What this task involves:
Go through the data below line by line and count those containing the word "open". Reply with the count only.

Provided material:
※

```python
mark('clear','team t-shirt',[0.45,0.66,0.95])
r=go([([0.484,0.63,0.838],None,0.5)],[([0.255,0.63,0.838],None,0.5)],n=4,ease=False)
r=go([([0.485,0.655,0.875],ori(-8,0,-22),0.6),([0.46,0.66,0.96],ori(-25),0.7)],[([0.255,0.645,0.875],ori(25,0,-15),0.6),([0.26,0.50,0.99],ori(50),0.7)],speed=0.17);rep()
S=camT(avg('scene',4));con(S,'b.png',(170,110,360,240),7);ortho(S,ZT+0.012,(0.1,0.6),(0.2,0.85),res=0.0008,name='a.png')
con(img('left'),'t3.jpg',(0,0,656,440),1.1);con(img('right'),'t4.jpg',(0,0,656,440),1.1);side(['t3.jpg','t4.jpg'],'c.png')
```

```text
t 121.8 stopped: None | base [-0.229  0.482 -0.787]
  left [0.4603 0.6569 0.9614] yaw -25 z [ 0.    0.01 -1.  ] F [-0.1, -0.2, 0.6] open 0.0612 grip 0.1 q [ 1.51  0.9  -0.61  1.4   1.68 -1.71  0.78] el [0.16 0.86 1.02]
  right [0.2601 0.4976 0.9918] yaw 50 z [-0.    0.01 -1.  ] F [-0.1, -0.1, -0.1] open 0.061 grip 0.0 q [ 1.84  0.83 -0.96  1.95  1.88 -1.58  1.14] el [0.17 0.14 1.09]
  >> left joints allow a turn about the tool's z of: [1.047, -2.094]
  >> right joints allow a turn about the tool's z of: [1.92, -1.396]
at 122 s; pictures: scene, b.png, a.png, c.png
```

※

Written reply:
2